Some teams adopt a “change ownership” convention: if you touch packages/utils, you ping a designated owner in the PR to help with conflict resolution decisions. These social patterns are as important as the Git commands themselves.

Engineering blogs from universities and research labs sometimes share these workflows publicly. For example, large open source projects hosted by organizations such as the Apache Software Foundation or major research universities often discuss their GitHub practices in technical reports or documentation.


How to practice: creating your own examples of merge conflict handling in GitHub

You don’t need a big team to get comfortable with this. You can create your own examples of merge conflict handling examples in GitHub in a sandbox repo:

  • Create a new repository on GitHub.
  • Clone it locally and create two branches from main, say branch-a and branch-b.
  • Edit the same lines in a file on both branches with different content.
  • Push both branches and open pull requests.

Merge one PR, then watch the second one turn orange with a conflict warning. Use the GitHub UI to resolve it once, then repeat the experiment using your local editor.

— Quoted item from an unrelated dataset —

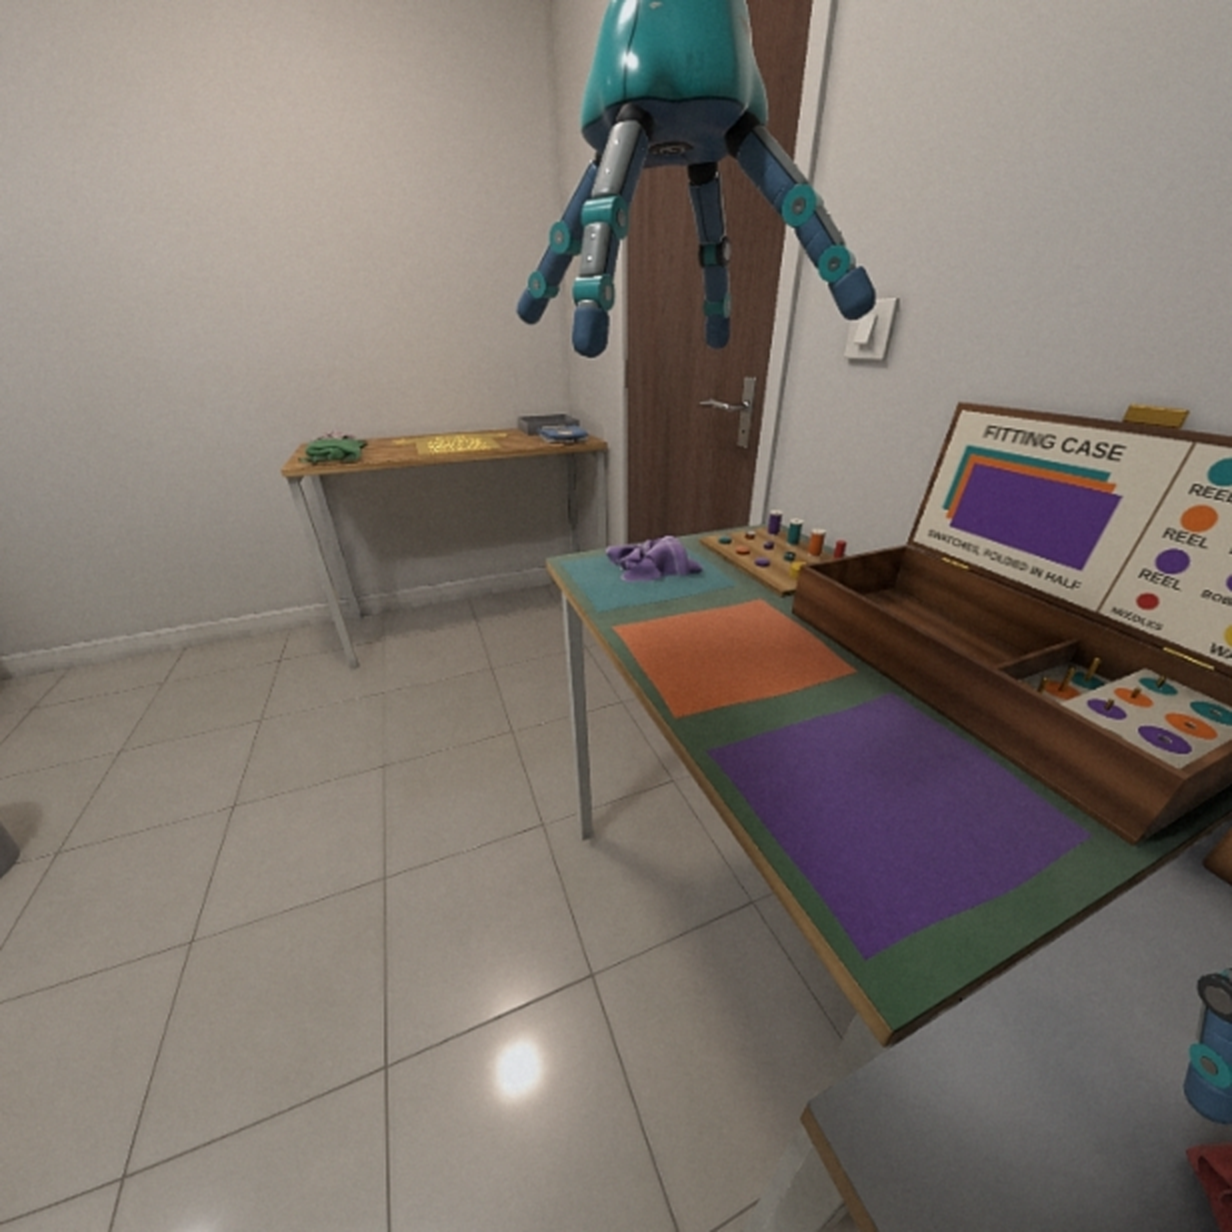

You’ll quickly see that every example of conflict handling follows the same core pattern: identify the intent of each change, craft a final version that respects both (or intentionally discards one), and verify behavior.

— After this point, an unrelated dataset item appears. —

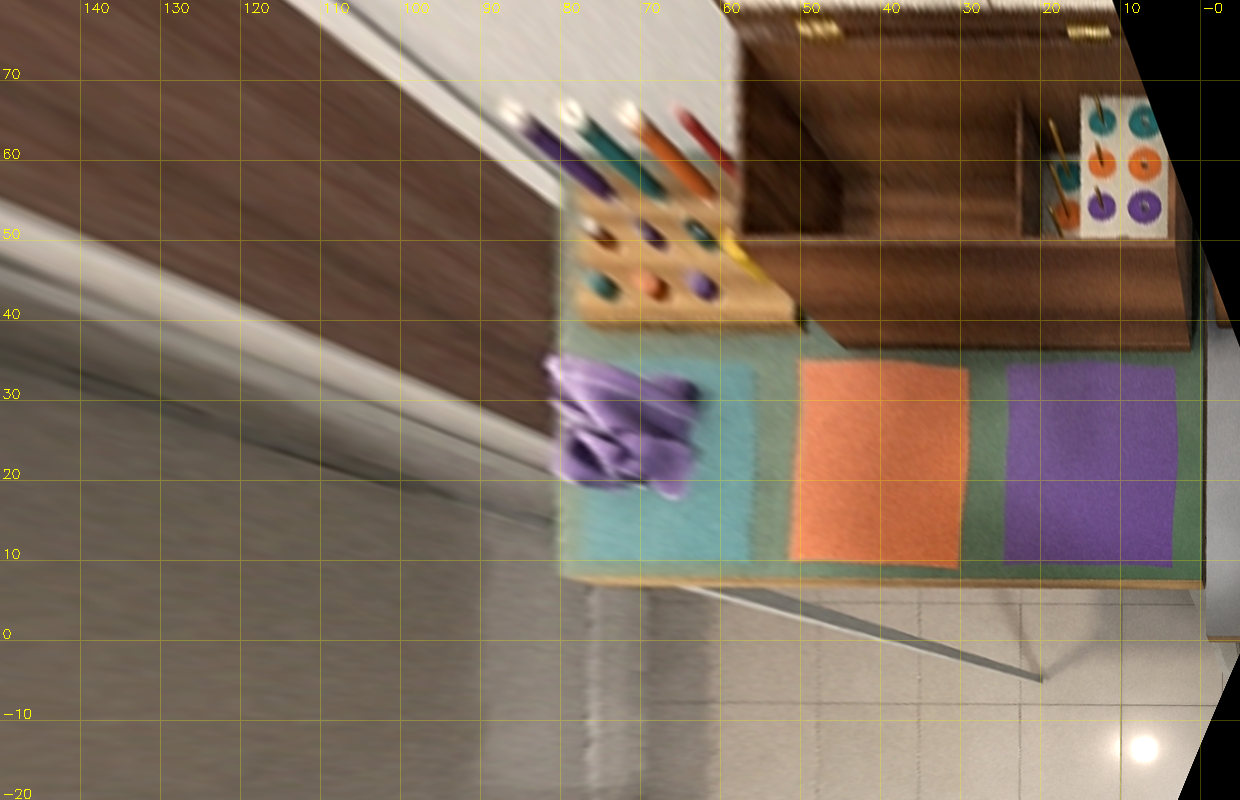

For structured learning about version control concepts, many universities provide free Git tutorials. For instance, the Harvard University CS50 materials include Git and GitHub workflows in their curriculum, and they’re a good complement to hands‑on practice.

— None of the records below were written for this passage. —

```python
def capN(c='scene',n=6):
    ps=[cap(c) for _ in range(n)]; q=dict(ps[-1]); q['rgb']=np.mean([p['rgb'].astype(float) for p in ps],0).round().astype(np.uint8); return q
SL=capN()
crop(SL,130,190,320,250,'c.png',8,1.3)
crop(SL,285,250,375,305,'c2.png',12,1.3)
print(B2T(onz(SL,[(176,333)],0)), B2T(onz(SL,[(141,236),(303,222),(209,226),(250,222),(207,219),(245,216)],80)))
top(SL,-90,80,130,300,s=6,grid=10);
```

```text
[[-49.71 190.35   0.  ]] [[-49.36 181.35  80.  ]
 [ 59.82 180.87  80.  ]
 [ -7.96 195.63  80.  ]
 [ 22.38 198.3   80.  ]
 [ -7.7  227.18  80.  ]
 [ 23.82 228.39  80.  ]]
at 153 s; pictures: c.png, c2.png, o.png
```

FAQ: common questions about real examples of merge conflict handling

Q: Can you give a simple example of a merge conflict in GitHub?
Yes. Two branches edit the same line differently, like changing a function’s return value in opposite ways. When the second branch’s pull request is opened, GitHub reports a conflict. You then edit the file (in the browser or locally), choose the correct behavior, remove conflict markers, commit, and push.

Q: Are there examples of avoiding merge conflicts entirely?
You can’t avoid them forever, but you can reduce them. Short‑lived branches, frequent pulls from main, feature flags instead of long‑running forks, and clear file ownership all lower the odds. These are indirect examples of handling conflicts by prevention rather than reaction.

Q: Is it safer to use GitHub’s web editor or the command line for conflict resolution?
For small, obvious changes (typos, documentation, simple config tweaks), the web editor is fine. For anything that affects logic, tests, or multiple files, resolving locally is safer because you can run tests and use your full IDE tooling.

Q: What’s an example of a bad way to resolve a merge conflict?
Blindly clicking “Accept incoming change” or “Accept current change” without reading the code or running tests. That often drops bug fixes, security patches, or performance improvements that were made on main while you were working on your branch.

Q: How do large open source projects handle constant conflicts?
They rely on clear contribution guidelines, code ownership, frequent rebasing, and automated testing. Maintainers often ask contributors to rebase onto the latest main and resolve conflicts before review. Many of the best examples of merge conflict handling in GitHub come from these projects’ documented workflows.


If you remember nothing else from these examples of merge conflict handling examples in GitHub, remember this: the conflict markers are not the problem; they’re just the highlighter. Your real job is to understand the intent behind each change and produce a final version that the whole team can live with.